Wenige Politiker möchten sich wohl eingestehen, opportunistisch zu handeln, und keiner möchte von anderen als Opportunist wahrgenommen werden. Da hilft es, dass für Normalisierungen leicht allerhand Rechtfertigungsnarrative zur Hand sind. Eine Möglichkeit besteht darin zu behaupten, bei De-facto-Kooperation handele es sich gar nicht um Zusammenarbeit. Das war offensichtlich die Taktik von Friedrich Merz. Weil man ja eigentlich die AfD kleinkriegen wolle, könne eine gemeinsame Unterstützung von Anträgen und Gesetzesentwürfen gar nicht Kooperation bedeuten (oder auch: Weil man offiziell gegen Normalisierung ist, kann nichts, was man tut oder sagt, als Normalisierung verstanden werden: Es kann nicht sein, was nicht sein darf). Dies übersieht jedoch, dass es in der parlamentarischen Demokratie häufig eine besondere Mischung aus Zusammenarbeit und Rivalität gibt. Um nur das offensichtlichste Beispiel zu nennen: In einer Großen Koalition kooperiert man, versucht aber auch, den Stimmenanteil des jetzigen politischen Partners beim nächsten Urnengang zu verringern.
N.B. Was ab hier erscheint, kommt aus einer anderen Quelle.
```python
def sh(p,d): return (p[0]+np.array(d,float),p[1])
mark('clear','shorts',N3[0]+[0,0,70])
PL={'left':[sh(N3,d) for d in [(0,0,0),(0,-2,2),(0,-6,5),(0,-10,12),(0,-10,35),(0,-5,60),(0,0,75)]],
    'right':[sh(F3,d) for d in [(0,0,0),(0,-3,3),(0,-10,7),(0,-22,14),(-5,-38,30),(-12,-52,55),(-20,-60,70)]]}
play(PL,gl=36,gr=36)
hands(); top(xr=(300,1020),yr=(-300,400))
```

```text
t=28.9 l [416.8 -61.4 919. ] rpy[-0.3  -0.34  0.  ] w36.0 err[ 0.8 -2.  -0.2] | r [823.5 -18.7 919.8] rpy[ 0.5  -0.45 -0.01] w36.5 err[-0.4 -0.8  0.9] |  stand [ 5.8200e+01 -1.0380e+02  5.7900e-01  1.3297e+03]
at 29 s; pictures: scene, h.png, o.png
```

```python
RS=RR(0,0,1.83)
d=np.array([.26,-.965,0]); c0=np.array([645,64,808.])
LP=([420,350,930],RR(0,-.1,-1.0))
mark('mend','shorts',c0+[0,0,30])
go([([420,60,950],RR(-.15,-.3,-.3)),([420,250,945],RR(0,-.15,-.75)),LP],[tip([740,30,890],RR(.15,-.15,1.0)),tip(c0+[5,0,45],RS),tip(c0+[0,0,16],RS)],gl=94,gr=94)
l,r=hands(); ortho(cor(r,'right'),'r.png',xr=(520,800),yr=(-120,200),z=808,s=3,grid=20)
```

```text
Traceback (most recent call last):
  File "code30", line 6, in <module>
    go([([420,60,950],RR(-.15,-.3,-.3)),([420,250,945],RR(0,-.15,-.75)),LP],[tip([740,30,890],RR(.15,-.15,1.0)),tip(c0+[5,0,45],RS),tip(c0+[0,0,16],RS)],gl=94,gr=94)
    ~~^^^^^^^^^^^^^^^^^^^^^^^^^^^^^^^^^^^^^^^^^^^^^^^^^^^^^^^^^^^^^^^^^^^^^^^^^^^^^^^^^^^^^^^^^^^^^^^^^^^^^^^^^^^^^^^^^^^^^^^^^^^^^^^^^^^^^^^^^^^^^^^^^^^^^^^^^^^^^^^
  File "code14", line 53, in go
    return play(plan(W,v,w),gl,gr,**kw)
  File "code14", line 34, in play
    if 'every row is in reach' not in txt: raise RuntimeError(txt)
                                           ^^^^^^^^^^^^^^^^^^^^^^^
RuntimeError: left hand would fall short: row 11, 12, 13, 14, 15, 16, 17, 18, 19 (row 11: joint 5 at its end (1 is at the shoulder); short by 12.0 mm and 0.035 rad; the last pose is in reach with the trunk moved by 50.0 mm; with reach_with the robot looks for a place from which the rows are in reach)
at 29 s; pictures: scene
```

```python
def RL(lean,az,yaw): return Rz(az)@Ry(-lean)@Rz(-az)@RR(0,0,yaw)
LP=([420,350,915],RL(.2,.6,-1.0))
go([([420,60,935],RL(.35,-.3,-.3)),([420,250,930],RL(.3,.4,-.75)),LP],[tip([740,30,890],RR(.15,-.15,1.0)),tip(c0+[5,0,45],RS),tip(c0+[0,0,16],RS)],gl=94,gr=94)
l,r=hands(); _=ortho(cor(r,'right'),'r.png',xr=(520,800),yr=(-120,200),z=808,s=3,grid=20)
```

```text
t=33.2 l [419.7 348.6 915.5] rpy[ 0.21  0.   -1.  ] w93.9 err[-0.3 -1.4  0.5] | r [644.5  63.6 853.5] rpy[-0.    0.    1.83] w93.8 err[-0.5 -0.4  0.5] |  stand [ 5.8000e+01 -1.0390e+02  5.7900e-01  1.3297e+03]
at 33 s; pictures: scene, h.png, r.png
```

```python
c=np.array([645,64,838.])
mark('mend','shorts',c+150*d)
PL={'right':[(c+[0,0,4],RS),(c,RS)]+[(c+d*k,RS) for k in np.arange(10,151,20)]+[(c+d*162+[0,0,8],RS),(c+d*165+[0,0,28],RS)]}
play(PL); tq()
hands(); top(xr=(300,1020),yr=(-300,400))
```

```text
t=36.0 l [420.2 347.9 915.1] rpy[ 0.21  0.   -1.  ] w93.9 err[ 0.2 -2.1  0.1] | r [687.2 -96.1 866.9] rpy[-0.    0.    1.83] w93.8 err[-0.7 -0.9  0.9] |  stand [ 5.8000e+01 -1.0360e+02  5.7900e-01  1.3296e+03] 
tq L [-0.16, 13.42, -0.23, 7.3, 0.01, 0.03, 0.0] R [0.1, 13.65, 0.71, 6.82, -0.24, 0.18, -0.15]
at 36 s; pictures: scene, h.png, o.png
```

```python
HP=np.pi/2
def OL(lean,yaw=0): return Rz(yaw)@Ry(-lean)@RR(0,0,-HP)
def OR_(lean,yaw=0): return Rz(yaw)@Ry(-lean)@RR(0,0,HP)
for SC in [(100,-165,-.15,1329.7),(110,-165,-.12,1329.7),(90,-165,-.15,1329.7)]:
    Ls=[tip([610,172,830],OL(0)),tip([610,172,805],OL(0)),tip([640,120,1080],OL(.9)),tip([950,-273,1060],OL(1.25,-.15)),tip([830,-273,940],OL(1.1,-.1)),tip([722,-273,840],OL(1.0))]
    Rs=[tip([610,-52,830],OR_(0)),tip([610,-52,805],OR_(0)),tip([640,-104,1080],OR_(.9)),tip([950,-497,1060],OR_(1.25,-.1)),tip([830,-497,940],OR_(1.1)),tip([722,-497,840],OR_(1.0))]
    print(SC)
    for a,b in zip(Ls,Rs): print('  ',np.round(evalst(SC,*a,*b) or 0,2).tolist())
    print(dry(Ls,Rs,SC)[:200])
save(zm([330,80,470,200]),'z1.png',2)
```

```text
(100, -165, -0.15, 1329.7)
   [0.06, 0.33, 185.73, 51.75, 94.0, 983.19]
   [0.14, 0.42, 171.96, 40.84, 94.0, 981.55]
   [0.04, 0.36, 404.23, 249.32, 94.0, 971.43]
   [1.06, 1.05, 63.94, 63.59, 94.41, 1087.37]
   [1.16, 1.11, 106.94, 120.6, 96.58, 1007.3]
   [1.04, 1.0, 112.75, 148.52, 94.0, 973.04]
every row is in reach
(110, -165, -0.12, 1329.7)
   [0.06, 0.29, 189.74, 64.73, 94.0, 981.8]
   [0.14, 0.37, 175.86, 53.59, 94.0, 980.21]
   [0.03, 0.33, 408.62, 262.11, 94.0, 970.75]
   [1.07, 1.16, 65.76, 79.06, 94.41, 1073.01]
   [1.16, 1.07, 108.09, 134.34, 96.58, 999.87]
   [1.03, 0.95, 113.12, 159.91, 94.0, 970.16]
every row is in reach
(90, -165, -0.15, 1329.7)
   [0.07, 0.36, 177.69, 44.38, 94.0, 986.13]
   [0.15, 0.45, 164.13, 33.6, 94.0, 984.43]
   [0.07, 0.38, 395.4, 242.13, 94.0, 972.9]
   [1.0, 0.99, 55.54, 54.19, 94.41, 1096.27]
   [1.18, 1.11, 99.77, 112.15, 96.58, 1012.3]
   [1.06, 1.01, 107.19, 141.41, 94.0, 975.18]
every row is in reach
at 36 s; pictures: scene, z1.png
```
Immerhin wird hier die Norm nicht offiziell in Frage gestellt. Das passiert auch nicht, wenn man eine andere Norm als schlicht wichtiger deklariert. Man denke an die Entwicklungen in Österreich seit den Nationalratswahlen Ende September. Nachdem die ÖVP sowohl im Wahlkampf als auch nach ihrem desaströsen Ergebnis jegliche Zusammenarbeit mit Herbert Kickl ausgeschlossen hatte, entschied sie sich dann doch (unter neuer Führung – das sah dann weniger opportunistisch aus), Verhandlungen mit Kickls FPÖ aufzunehmen (die inzwischen gescheitert sind). Die FPÖ war als Partei schon lange normalisiert – der vermeintliche Machiavellist Wolfgang Schüssel (ÖVP) hatte sie 2000 in eine Koalition aufgenommen, seinerzeit zum Entsetzen vieler Beobachter innerhalb wie auch außerhalb der Alpenrepublik. Schüssel wollte die „Freiheitlichen“ vorführen, sie als inkompetent entlarven und Streit innerhalb der FPÖ säen – wobei all dies zunächst auch gelang.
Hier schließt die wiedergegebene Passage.